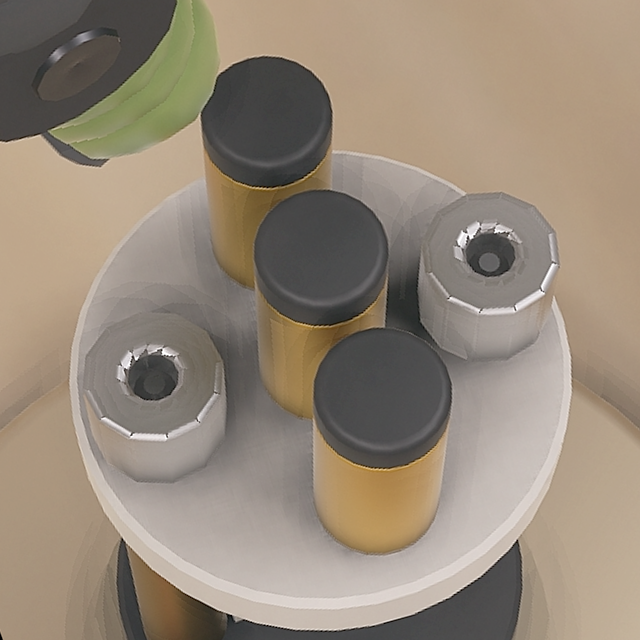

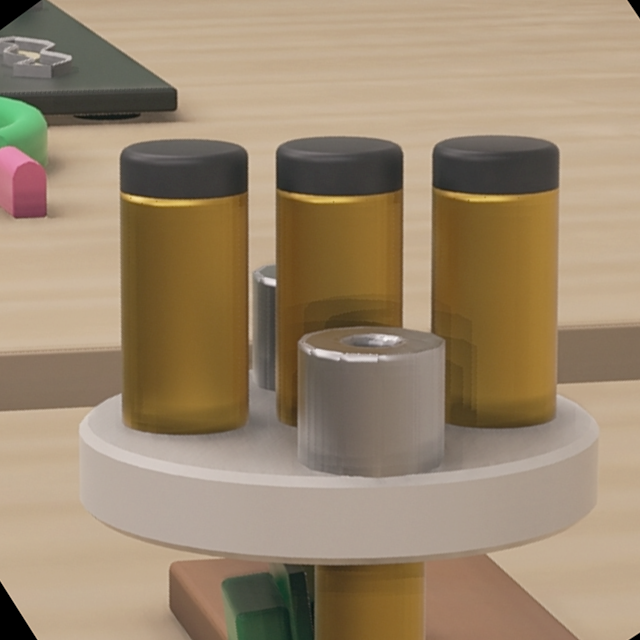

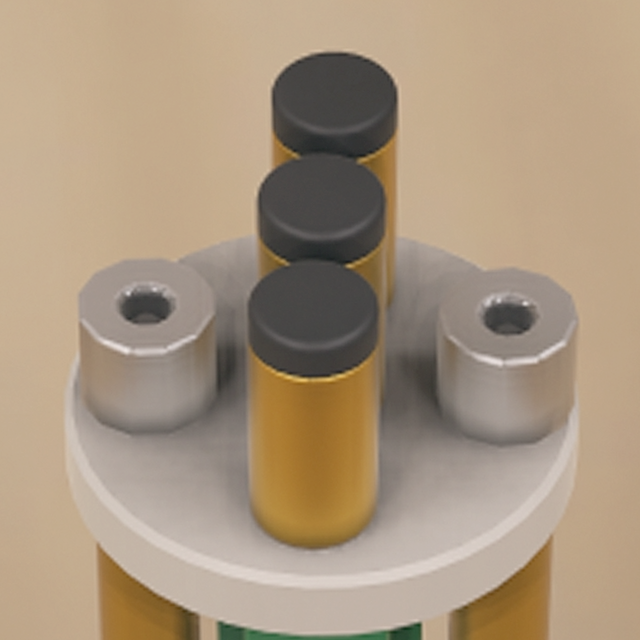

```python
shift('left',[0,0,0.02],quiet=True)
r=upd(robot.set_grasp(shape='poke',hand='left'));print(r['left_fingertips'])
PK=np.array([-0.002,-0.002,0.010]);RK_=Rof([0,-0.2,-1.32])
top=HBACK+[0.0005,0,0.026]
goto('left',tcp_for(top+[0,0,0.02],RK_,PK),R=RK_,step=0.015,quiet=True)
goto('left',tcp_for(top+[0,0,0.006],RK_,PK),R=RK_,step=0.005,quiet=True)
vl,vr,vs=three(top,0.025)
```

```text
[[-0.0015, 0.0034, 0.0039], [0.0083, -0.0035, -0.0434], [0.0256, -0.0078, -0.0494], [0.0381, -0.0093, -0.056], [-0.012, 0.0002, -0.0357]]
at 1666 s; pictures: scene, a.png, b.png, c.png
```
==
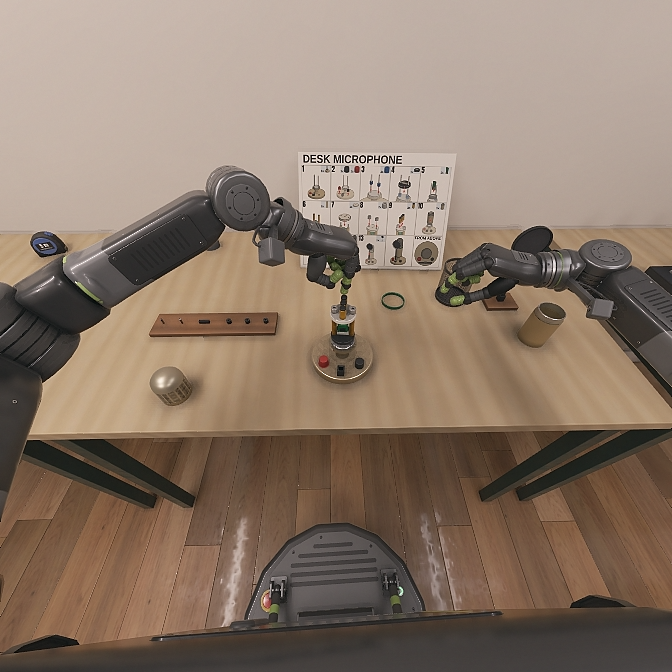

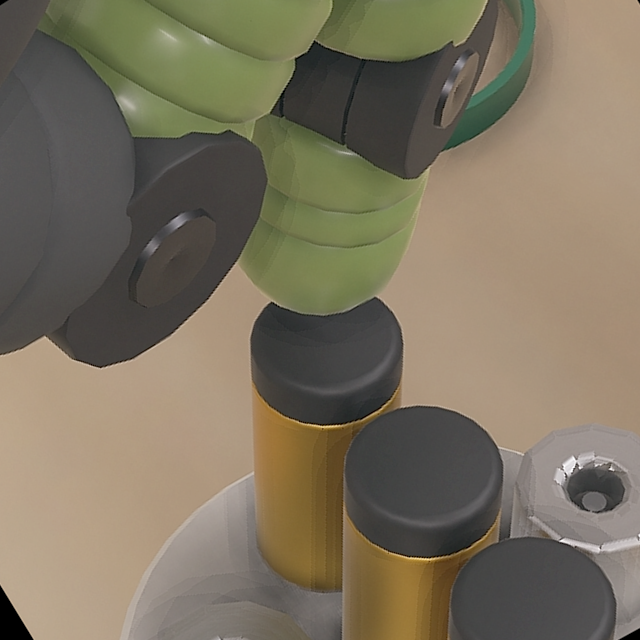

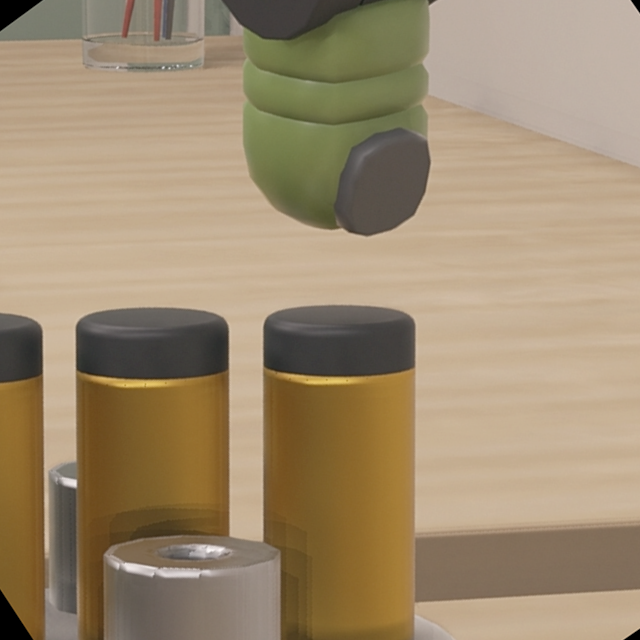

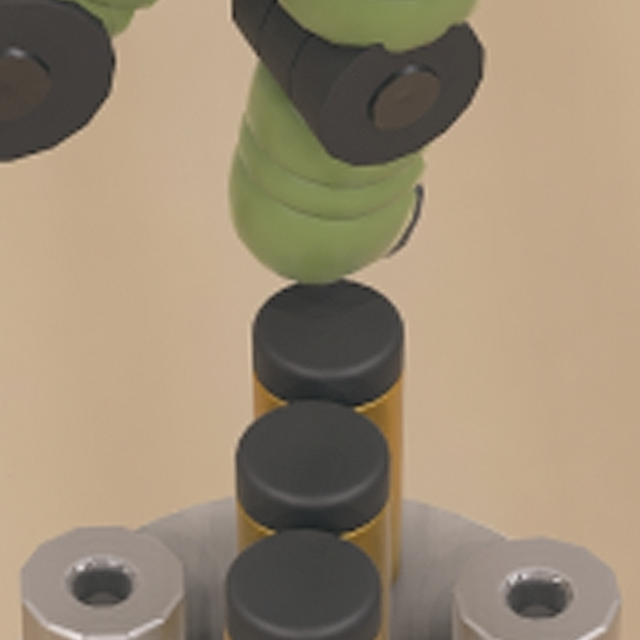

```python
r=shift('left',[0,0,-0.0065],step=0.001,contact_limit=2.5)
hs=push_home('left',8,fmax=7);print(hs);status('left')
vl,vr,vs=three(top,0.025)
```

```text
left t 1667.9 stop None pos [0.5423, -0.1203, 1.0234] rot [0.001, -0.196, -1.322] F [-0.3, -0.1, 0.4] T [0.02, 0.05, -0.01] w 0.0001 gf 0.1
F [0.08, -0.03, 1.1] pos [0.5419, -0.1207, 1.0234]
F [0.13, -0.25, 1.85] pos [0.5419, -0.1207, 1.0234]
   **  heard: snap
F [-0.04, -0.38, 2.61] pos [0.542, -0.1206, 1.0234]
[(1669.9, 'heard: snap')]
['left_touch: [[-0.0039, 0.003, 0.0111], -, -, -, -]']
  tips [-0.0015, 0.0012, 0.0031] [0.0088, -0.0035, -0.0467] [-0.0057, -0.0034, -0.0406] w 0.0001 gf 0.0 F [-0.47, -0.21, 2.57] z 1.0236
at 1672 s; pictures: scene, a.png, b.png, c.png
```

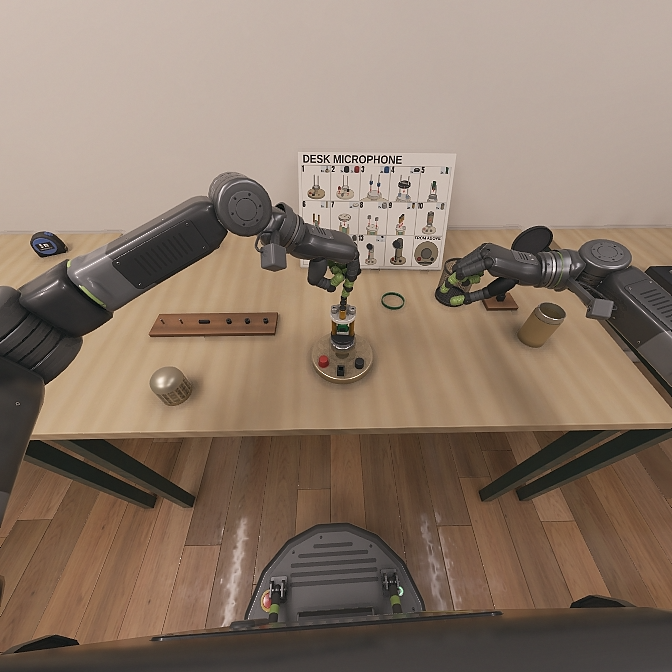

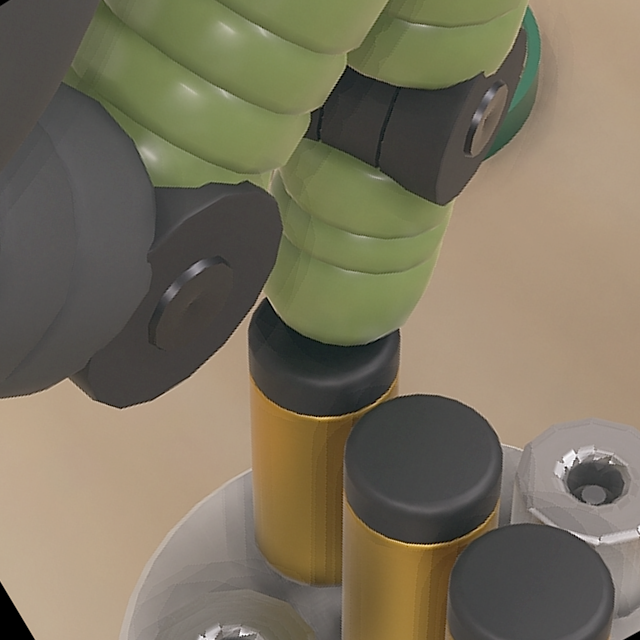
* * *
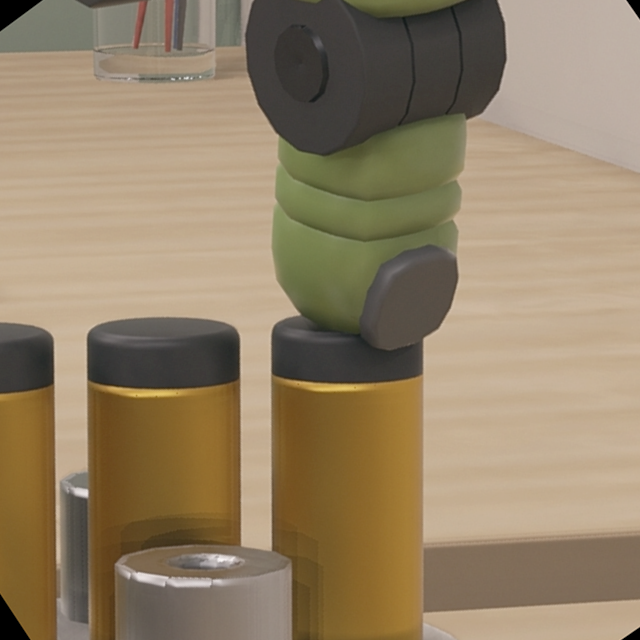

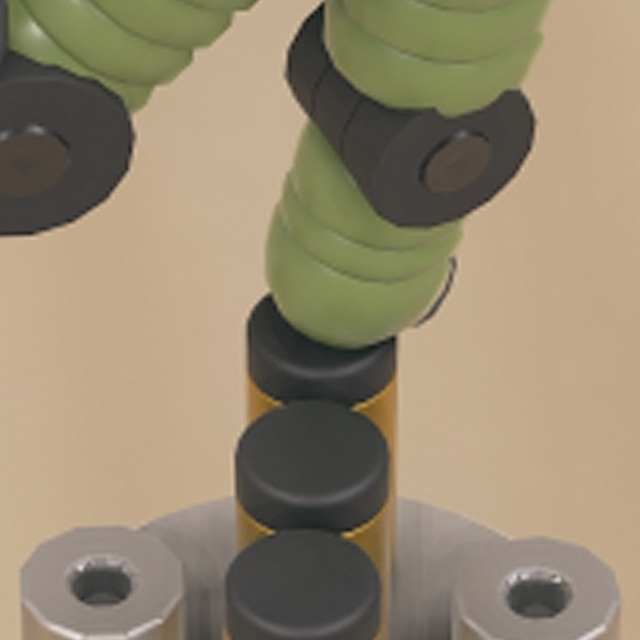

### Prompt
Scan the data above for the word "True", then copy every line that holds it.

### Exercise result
shift('left',[0,0,0.02],quiet=True)
goto('left',tcp_for(top+[0,0,0.02],RK_,PK),R=RK_,step=0.015,quiet=True)
goto('left',tcp_for(top+[0,0,0.006],RK_,PK),R=RK_,step=0.005,quiet=True)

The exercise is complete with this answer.